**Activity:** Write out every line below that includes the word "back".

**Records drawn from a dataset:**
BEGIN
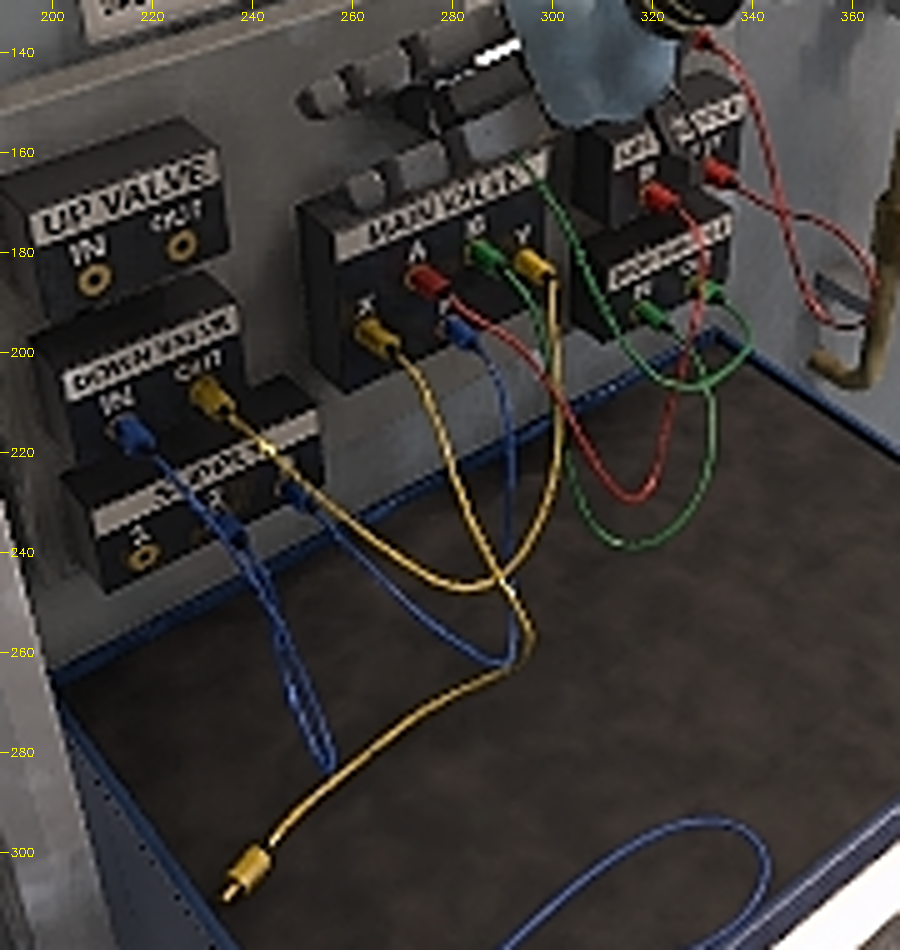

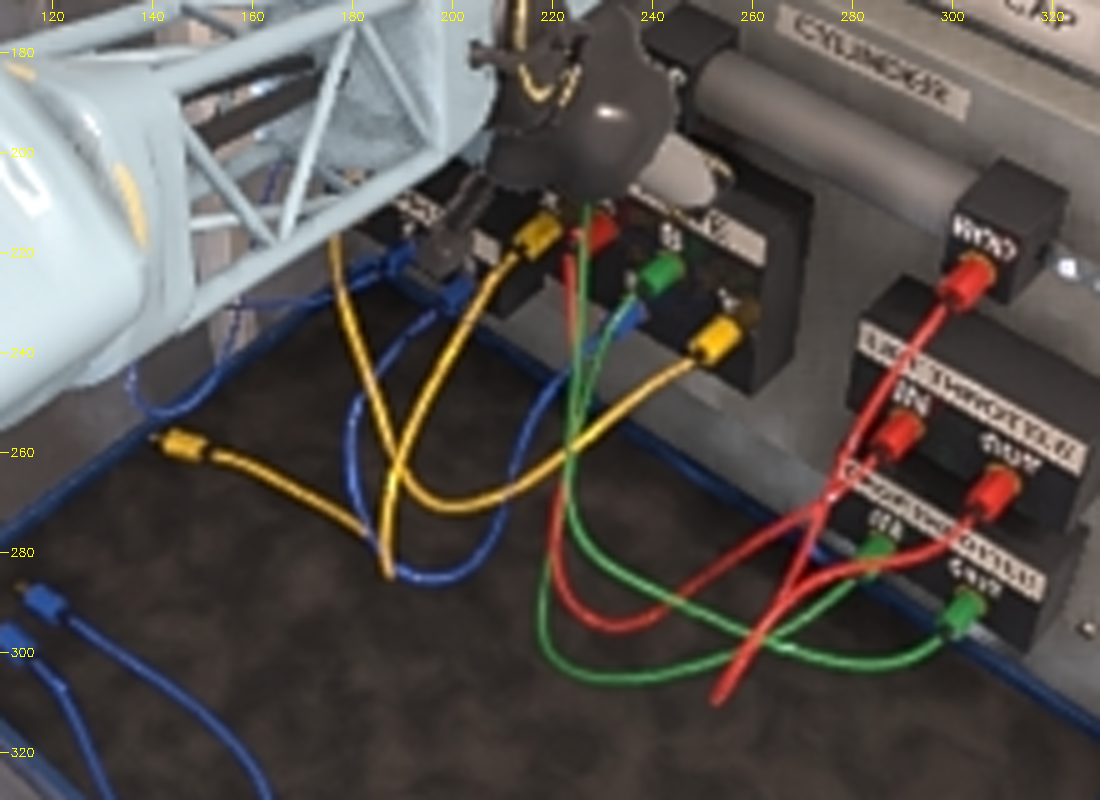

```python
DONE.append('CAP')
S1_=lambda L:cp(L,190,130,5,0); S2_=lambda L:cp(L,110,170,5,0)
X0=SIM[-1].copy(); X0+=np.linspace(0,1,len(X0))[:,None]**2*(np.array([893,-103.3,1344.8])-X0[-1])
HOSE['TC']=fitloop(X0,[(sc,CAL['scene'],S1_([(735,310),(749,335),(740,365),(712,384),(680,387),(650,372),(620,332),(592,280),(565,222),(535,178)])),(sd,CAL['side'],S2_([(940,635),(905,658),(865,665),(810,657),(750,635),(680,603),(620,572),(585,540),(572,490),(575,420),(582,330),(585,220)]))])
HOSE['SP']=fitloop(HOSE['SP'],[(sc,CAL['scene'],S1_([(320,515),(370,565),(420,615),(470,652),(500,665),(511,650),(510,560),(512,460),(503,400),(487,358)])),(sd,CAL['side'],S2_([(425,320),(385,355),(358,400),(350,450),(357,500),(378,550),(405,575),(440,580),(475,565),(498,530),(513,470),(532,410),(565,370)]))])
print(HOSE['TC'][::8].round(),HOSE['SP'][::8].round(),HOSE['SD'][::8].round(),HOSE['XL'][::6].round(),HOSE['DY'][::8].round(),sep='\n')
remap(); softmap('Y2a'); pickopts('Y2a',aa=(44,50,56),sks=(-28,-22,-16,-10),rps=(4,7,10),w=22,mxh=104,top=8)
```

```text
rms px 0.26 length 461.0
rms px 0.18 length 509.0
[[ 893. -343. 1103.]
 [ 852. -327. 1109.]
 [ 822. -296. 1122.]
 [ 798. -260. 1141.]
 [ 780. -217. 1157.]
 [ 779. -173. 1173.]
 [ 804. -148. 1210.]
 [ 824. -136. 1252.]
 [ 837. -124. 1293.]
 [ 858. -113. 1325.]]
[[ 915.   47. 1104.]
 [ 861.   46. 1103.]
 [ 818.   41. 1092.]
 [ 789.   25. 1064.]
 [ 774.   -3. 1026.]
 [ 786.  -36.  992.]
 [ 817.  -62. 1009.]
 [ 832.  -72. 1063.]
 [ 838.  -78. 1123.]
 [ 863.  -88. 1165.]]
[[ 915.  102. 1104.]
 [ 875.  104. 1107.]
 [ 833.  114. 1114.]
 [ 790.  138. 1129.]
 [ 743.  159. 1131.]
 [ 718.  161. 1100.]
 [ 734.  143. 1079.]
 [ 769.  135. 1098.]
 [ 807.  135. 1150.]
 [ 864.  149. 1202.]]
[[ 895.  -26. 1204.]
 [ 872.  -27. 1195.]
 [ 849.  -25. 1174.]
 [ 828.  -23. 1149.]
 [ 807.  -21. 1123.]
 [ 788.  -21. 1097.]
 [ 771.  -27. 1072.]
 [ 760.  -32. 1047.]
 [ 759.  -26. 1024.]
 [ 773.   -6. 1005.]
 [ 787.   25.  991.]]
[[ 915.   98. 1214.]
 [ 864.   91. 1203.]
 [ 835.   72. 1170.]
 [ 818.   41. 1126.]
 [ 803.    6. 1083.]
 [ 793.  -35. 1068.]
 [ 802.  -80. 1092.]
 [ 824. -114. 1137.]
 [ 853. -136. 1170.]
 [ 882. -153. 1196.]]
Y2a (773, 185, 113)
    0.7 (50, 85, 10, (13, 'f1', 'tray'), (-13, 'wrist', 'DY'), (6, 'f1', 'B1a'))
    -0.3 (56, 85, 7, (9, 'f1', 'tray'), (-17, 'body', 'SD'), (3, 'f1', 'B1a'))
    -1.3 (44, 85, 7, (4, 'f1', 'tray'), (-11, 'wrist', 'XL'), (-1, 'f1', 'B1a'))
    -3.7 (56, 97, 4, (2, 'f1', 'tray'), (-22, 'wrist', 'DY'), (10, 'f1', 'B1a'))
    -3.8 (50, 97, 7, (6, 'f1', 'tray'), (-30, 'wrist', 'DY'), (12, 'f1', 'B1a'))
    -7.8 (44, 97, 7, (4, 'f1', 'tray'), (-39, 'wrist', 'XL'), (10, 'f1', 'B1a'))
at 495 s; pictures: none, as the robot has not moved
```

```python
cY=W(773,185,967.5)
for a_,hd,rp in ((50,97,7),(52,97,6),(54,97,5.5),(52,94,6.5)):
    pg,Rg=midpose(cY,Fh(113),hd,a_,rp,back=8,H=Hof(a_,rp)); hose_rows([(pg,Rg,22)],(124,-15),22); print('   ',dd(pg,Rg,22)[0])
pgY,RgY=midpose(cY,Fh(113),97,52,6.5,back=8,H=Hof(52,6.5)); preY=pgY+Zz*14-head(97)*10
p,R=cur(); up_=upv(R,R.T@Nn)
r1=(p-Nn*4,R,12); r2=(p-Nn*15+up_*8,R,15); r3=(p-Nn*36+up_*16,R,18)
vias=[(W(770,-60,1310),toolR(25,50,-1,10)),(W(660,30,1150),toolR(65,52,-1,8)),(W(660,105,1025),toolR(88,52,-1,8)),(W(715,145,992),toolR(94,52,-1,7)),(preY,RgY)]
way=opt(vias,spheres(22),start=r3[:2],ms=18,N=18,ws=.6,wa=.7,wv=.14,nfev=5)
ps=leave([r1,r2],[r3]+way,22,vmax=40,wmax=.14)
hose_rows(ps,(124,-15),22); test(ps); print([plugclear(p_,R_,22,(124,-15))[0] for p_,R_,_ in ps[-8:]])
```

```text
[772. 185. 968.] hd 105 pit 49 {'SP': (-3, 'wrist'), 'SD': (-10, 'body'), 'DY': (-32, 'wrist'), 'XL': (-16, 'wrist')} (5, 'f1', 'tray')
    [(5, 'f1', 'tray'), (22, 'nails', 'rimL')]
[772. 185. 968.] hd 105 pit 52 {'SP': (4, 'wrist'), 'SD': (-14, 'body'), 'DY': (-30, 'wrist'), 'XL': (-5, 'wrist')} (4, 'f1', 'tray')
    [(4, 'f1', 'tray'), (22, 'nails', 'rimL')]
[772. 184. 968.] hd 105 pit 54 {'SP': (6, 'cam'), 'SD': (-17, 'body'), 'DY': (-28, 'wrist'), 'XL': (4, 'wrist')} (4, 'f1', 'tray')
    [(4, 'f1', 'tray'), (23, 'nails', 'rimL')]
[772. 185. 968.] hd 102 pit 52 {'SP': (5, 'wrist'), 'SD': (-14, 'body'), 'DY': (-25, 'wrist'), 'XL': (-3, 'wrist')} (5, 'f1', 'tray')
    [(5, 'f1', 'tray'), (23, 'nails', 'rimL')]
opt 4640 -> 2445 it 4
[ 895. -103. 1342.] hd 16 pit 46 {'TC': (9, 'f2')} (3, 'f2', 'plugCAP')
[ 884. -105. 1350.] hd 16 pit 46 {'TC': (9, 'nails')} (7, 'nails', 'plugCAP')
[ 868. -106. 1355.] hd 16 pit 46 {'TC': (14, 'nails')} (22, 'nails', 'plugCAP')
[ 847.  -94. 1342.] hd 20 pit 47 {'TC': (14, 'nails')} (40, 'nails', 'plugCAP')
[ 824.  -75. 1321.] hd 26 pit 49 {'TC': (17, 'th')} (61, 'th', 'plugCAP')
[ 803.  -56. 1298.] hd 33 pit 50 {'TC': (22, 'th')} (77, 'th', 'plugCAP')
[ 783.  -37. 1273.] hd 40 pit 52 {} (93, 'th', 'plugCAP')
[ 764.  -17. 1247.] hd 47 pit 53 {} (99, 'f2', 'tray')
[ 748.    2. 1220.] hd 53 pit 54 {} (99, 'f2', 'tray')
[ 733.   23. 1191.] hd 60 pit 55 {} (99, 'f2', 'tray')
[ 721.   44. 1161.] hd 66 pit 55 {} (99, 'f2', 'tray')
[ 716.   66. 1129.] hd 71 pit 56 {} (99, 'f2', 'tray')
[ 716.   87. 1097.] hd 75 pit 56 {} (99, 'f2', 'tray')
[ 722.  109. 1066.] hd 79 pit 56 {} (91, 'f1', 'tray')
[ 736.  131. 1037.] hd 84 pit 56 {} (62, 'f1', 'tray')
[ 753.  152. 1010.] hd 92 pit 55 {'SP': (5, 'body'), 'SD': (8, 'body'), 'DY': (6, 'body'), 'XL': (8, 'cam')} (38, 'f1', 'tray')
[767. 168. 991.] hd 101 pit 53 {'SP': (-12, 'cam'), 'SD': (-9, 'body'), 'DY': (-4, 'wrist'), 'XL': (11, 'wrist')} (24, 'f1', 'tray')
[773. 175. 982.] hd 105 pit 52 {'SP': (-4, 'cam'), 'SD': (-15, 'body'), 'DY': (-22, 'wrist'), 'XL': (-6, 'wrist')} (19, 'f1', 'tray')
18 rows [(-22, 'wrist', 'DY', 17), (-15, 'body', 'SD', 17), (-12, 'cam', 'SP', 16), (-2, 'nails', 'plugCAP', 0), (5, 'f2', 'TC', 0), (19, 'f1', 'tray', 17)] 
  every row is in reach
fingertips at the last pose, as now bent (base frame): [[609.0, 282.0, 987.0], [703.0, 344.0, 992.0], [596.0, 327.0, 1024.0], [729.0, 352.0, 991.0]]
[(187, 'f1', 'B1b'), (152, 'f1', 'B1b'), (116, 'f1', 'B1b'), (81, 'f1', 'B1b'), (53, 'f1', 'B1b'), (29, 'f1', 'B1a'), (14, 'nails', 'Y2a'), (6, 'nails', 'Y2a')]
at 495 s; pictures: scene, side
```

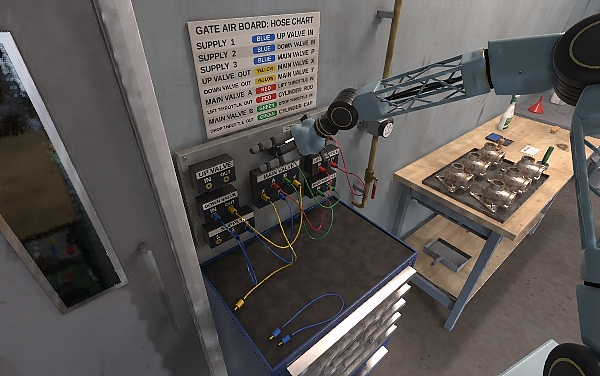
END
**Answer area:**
    pg,Rg=midpose(cY,Fh(113),hd,a_,rp,back=8,H=Hof(a_,rp)); hose_rows([(pg,Rg,22)],(124,-15),22); print('   ',dd(pg,Rg,22)[0])
pgY,RgY=midpose(cY,Fh(113),97,52,6.5,back=8,H=Hof(52,6.5)); preY=pgY+Zz*14-head(97)*10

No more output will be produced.